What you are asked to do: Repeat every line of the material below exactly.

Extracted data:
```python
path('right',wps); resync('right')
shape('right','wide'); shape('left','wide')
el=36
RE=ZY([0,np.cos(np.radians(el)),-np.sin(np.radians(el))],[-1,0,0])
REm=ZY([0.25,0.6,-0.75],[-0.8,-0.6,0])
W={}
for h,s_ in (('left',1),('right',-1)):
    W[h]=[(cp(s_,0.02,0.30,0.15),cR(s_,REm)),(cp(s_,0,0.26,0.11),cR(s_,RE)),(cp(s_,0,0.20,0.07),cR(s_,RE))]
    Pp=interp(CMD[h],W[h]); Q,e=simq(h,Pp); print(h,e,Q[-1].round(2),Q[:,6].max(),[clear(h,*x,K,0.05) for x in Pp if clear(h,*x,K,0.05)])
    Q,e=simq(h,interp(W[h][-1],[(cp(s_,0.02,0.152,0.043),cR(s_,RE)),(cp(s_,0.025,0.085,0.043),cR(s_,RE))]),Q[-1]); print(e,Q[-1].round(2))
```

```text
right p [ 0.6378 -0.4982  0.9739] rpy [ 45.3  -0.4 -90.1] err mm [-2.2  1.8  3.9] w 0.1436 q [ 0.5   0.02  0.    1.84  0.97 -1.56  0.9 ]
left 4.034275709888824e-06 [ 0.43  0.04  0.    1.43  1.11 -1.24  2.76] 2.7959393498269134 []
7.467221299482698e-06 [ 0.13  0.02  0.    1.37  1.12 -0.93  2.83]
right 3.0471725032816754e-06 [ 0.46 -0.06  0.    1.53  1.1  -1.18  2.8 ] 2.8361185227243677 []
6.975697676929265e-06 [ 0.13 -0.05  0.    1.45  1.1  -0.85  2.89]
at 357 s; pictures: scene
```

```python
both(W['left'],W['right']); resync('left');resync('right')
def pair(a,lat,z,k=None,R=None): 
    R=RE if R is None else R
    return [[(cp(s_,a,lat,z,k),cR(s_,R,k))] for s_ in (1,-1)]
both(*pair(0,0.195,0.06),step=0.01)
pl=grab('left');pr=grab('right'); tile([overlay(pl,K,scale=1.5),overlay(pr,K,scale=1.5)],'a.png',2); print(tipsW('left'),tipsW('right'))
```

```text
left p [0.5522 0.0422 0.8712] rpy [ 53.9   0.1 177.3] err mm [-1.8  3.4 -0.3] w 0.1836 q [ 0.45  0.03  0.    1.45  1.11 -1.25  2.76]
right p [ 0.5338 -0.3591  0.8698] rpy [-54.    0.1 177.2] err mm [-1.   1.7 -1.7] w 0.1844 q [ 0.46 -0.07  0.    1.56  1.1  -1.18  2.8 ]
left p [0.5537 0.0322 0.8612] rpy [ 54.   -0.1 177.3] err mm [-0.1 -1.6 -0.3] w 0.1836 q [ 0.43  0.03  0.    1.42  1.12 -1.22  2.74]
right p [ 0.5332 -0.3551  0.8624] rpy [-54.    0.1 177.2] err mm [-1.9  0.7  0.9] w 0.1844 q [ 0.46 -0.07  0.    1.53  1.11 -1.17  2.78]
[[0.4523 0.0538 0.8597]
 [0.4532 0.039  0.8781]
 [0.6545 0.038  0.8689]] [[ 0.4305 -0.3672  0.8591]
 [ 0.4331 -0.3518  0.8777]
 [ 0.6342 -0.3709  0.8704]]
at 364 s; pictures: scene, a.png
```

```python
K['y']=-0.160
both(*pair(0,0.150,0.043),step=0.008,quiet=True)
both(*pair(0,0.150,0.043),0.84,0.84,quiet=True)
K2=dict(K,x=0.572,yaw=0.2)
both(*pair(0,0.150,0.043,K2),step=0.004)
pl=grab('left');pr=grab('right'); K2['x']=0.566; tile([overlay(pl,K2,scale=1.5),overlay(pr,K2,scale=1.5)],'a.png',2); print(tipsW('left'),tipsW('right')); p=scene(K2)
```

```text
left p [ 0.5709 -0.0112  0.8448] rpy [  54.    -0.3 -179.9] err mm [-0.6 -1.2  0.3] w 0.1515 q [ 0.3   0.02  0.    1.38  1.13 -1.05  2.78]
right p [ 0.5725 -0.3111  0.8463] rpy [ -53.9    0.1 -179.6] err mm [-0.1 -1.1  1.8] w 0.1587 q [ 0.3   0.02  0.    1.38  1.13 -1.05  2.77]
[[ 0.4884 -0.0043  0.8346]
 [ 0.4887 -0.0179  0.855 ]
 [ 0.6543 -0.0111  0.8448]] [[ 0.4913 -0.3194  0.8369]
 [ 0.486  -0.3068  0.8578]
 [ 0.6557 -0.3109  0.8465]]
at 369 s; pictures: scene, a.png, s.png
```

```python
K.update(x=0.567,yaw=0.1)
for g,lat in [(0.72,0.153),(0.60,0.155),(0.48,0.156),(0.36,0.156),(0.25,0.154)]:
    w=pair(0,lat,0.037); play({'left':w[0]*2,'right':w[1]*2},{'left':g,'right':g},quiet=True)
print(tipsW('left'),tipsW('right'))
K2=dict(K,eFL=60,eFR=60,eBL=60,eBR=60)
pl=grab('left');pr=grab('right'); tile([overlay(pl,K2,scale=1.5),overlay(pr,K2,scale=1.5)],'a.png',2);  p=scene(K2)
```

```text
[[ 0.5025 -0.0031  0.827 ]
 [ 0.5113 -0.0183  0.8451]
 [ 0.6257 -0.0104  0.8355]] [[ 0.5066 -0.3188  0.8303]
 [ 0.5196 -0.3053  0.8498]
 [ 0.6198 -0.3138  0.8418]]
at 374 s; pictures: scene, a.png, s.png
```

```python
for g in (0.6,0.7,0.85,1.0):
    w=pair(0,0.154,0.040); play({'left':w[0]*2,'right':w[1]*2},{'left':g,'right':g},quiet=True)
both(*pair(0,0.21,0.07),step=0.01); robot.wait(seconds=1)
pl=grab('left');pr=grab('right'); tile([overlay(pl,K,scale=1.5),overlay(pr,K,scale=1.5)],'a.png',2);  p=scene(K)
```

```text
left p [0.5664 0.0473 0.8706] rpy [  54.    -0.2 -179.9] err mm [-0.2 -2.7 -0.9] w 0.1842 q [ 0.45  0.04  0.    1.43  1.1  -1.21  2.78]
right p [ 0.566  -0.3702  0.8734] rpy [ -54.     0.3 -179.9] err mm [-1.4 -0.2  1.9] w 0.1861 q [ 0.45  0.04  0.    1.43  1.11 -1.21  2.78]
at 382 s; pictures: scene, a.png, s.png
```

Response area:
```python
path('right',wps); resync('right')
shape('right','wide'); shape('left','wide')
el=36
RE=ZY([0,np.cos(np.radians(el)),-np.sin(np.radians(el))],[-1,0,0])
REm=ZY([0.25,0.6,-0.75],[-0.8,-0.6,0])
W={}
for h,s_ in (('left',1),('right',-1)):
    W[h]=[(cp(s_,0.02,0.30,0.15),cR(s_,REm)),(cp(s_,0,0.26,0.11),cR(s_,RE)),(cp(s_,0,0.20,0.07),cR(s_,RE))]
    Pp=interp(CMD[h],W[h]); Q,e=simq(h,Pp); print(h,e,Q[-1].round(2),Q[:,6].max(),[clear(h,*x,K,0.05) for x in Pp if clear(h,*x,K,0.05)])
    Q,e=simq(h,interp(W[h][-1],[(cp(s_,0.02,0.152,0.043),cR(s_,RE)),(cp(s_,0.025,0.085,0.043),cR(s_,RE))]),Q[-1]); print(e,Q[-1].round(2))
```

```text
right p [ 0.6378 -0.4982  0.9739] rpy [ 45.3  -0.4 -90.1] err mm [-2.2  1.8  3.9] w 0.1436 q [ 0.5   0.02  0.    1.84  0.97 -1.56  0.9 ]
left 4.034275709888824e-06 [ 0.43  0.04  0.    1.43  1.11 -1.24  2.76] 2.7959393498269134 []
7.467221299482698e-06 [ 0.13  0.02  0.    1.37  1.12 -0.93  2.83]
right 3.0471725032816754e-06 [ 0.46 -0.06  0.    1.53  1.1  -1.18  2.8 ] 2.8361185227243677 []
6.975697676929265e-06 [ 0.13 -0.05  0.    1.45  1.1  -0.85  2.89]
at 357 s; pictures: scene
```

```python
both(W['left'],W['right']); resync('left');resync('right')
def pair(a,lat,z,k=None,R=None): 
    R=RE if R is None else R
    return [[(cp(s_,a,lat,z,k),cR(s_,R,k))] for s_ in (1,-1)]
both(*pair(0,0.195,0.06),step=0.01)
pl=grab('left');pr=grab('right'); tile([overlay(pl,K,scale=1.5),overlay(pr,K,scale=1.5)],'a.png',2); print(tipsW('left'),tipsW('right'))
```

```text
left p [0.5522 0.0422 0.8712] rpy [ 53.9   0.1 177.3] err mm [-1.8  3.4 -0.3] w 0.1836 q [ 0.45  0.03  0.    1.45  1.11 -1.25  2.76]
right p [ 0.5338 -0.3591  0.8698] rpy [-54.    0.1 177.2] err mm [-1.   1.7 -1.7] w 0.1844 q [ 0.46 -0.07  0.    1.56  1.1  -1.18  2.8 ]
left p [0.5537 0.0322 0.8612] rpy [ 54.   -0.1 177.3] err mm [-0.1 -1.6 -0.3] w 0.1836 q [ 0.43  0.03  0.    1.42  1.12 -1.22  2.74]
right p [ 0.5332 -0.3551  0.8624] rpy [-54.    0.1 177.2] err mm [-1.9  0.7  0.9] w 0.1844 q [ 0.46 -0.07  0.    1.53  1.11 -1.17  2.78]
[[0.4523 0.0538 0.8597]
 [0.4532 0.039  0.8781]
 [0.6545 0.038  0.8689]] [[ 0.4305 -0.3672  0.8591]
 [ 0.4331 -0.3518  0.8777]
 [ 0.6342 -0.3709  0.8704]]
at 364 s; pictures: scene, a.png
```

```python
K['y']=-0.160
both(*pair(0,0.150,0.043),step=0.008,quiet=True)
both(*pair(0,0.150,0.043),0.84,0.84,quiet=True)
K2=dict(K,x=0.572,yaw=0.2)
both(*pair(0,0.150,0.043,K2),step=0.004)
pl=grab('left');pr=grab('right'); K2['x']=0.566; tile([overlay(pl,K2,scale=1.5),overlay(pr,K2,scale=1.5)],'a.png',2); print(tipsW('left'),tipsW('right')); p=scene(K2)
```

```text
left p [ 0.5709 -0.0112  0.8448] rpy [  54.    -0.3 -179.9] err mm [-0.6 -1.2  0.3] w 0.1515 q [ 0.3   0.02  0.    1.38  1.13 -1.05  2.78]
right p [ 0.5725 -0.3111  0.8463] rpy [ -53.9    0.1 -179.6] err mm [-0.1 -1.1  1.8] w 0.1587 q [ 0.3   0.02  0.    1.38  1.13 -1.05  2.77]
[[ 0.4884 -0.0043  0.8346]
 [ 0.4887 -0.0179  0.855 ]
 [ 0.6543 -0.0111  0.8448]] [[ 0.4913 -0.3194  0.8369]
 [ 0.486  -0.3068  0.8578]
 [ 0.6557 -0.3109  0.8465]]
at 369 s; pictures: scene, a.png, s.png
```

```python
K.update(x=0.567,yaw=0.1)
for g,lat in [(0.72,0.153),(0.60,0.155),(0.48,0.156),(0.36,0.156),(0.25,0.154)]:
    w=pair(0,lat,0.037); play({'left':w[0]*2,'right':w[1]*2},{'left':g,'right':g},quiet=True)
print(tipsW('left'),tipsW('right'))
K2=dict(K,eFL=60,eFR=60,eBL=60,eBR=60)
pl=grab('left');pr=grab('right'); tile([overlay(pl,K2,scale=1.5),overlay(pr,K2,scale=1.5)],'a.png',2);  p=scene(K2)
```

```text
[[ 0.5025 -0.0031  0.827 ]
 [ 0.5113 -0.0183  0.8451]
 [ 0.6257 -0.0104  0.8355]] [[ 0.5066 -0.3188  0.8303]
 [ 0.5196 -0.3053  0.8498]
 [ 0.6198 -0.3138  0.8418]]
at 374 s; pictures: scene, a.png, s.png
```

```python
for g in (0.6,0.7,0.85,1.0):
    w=pair(0,0.154,0.040); play({'left':w[0]*2,'right':w[1]*2},{'left':g,'right':g},quiet=True)
both(*pair(0,0.21,0.07),step=0.01); robot.wait(seconds=1)
pl=grab('left');pr=grab('right'); tile([overlay(pl,K,scale=1.5),overlay(pr,K,scale=1.5)],'a.png',2);  p=scene(K)
```

```text
left p [0.5664 0.0473 0.8706] rpy [  54.    -0.2 -179.9] err mm [-0.2 -2.7 -0.9] w 0.1842 q [ 0.45  0.04  0.    1.43  1.1  -1.21  2.78]
right p [ 0.566  -0.3702  0.8734] rpy [ -54.     0.3 -179.9] err mm [-1.4 -0.2  1.9] w 0.1861 q [ 0.45  0.04  0.    1.43  1.11 -1.21  2.78]
at 382 s; pictures: scene, a.png, s.png
```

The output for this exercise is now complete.